El pasado está cargado de estampas deliciosas –aquel vino con Aute en tu tierra: ¿por qué no marcaste nunca su número, dime?– y otras bastante locas –Evita Perón será por siempre una cotufa indómita–, y a veces reconforta volver el rostro. Pero es en la línea inconcreta del horizonte donde aguardan los tesoros y las sorpresas y las oportunidades, y es hacia allí adonde caminas a cada instante, incluso cuando duermes.
A Ana le sobra en ocasiones el cuerpo porque, como casi todos los nacidos entre el 21 de enero y el 19 de febrero, su cabeza echa a volar igual que el globo insubordinado de un niño. Y ayuda a eso aún más la música, que es un lenguaje con el que puedes viajar de un continente a otro sin el peso extra de un diccionario, ya que cualquiera entiende «Yesterday» y «Billie Jean» y «Ojalá que llueva café».

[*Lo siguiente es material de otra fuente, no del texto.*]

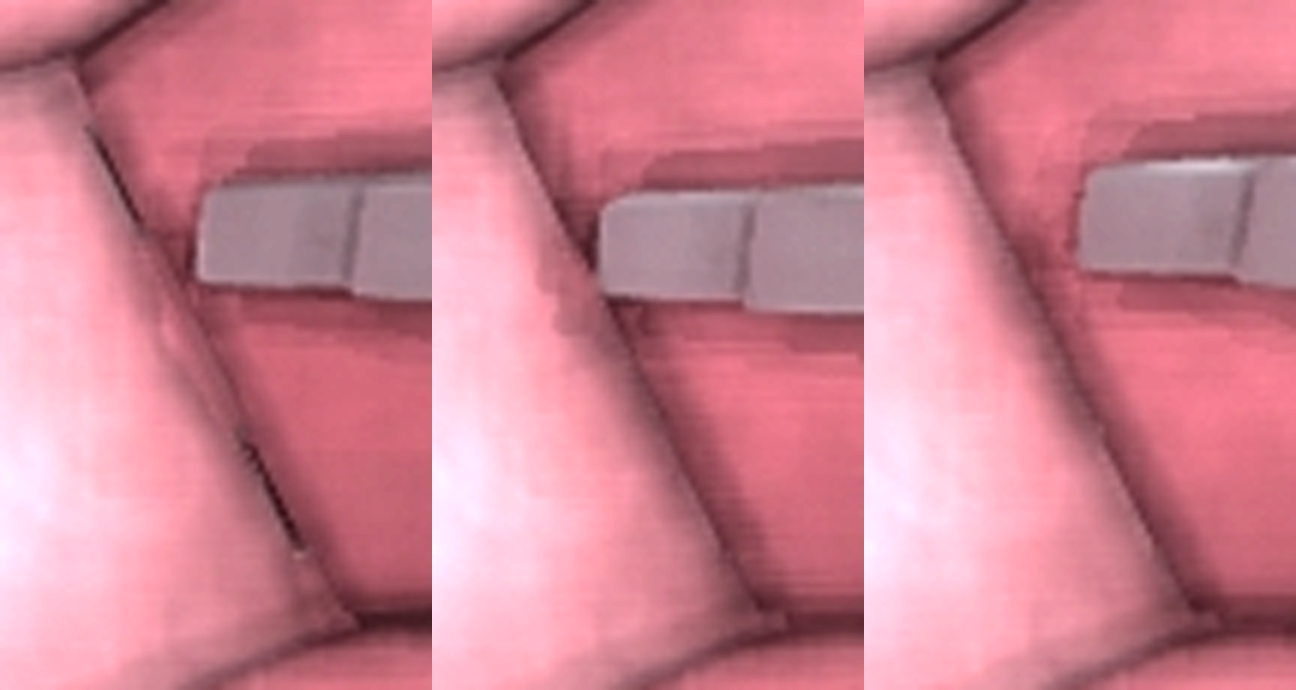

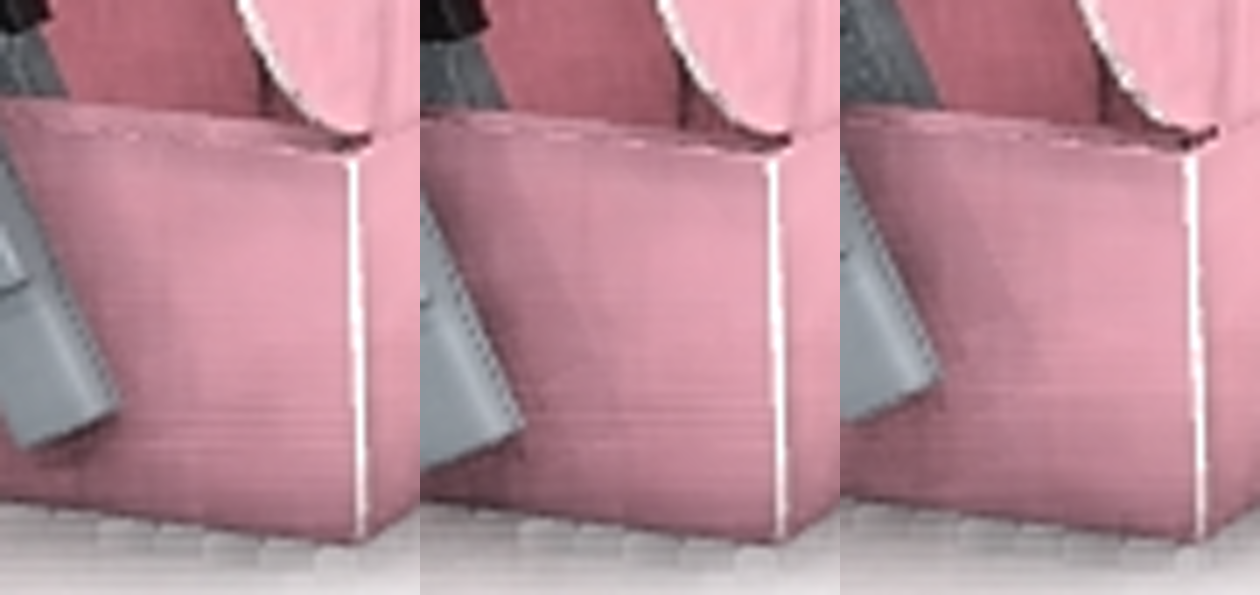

(En la Ciudad de los Adelantados será fácil encontrarte, Ana, aunque te pierdas enseguida entre los brazos salvajes del parque de Anaga, donde la laurisilva y las palomas se quieren tus hermanas. Pero apareces dibujada igualmente en la plaza del Dos de Mayo, que fue tu casa y es la de todos, pues Madrid no exige apellidos ni carnés. Y qué sabrán los otros de vosotros dos, Ana, si nacisteis sabiéndoos. Que hablen y cuenten y chismorreen, venga, que estáis de sobra blindados frente a esa cháchara).

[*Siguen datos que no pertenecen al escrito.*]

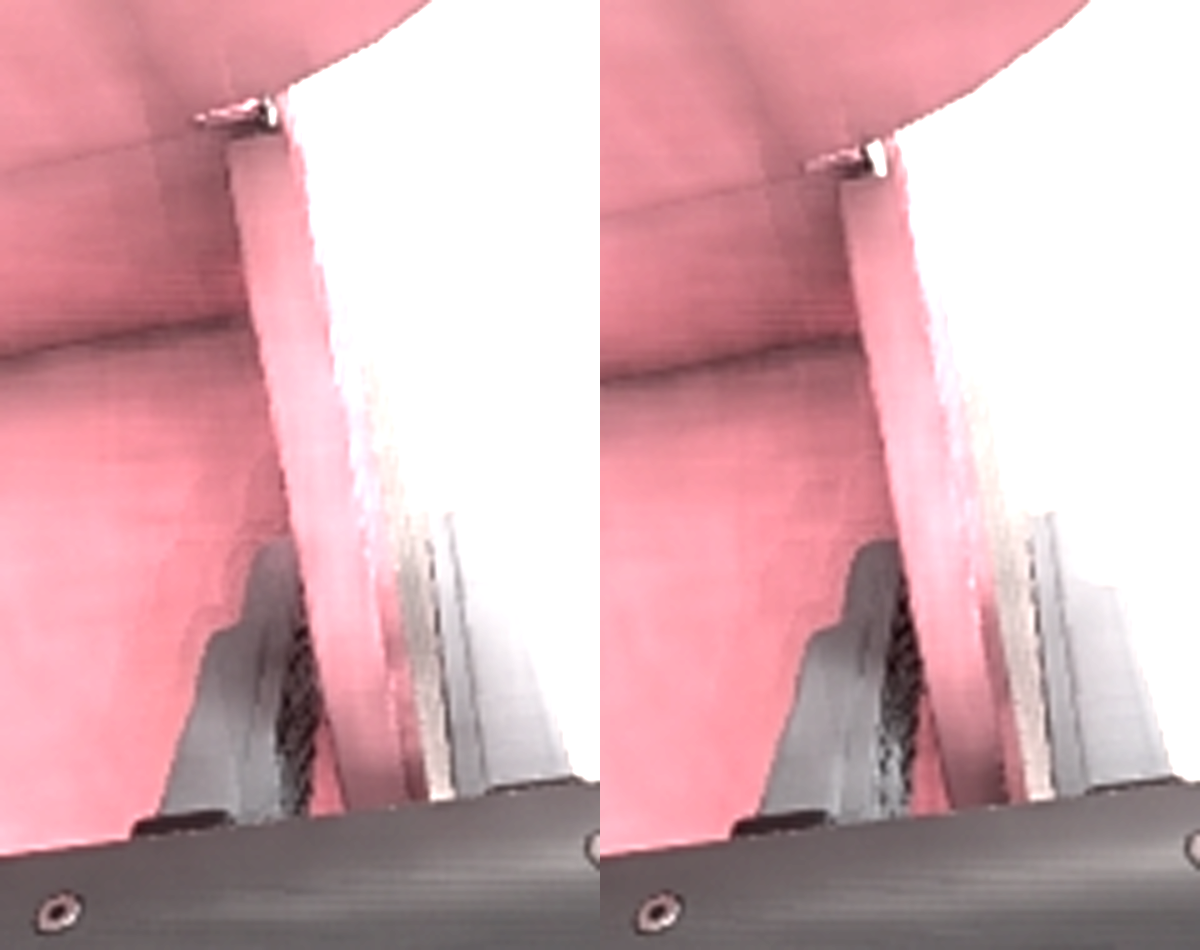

Y esté donde esté, si suena «Bachata rosa» –«un letargo de azul, un eclipse de mar, un universo de agua mineral»– el corazón se le anuda como una corbata. Porque Juan Luis, al igual que Silvio y sus unicornios, tiene el poder de hacer temblar los cimientos del mundo con unas pocas notas. Y se estremece entonces Ana, se estremece, sí. Pero a los pocos segundos vuelve a ser toda ella una carcajada.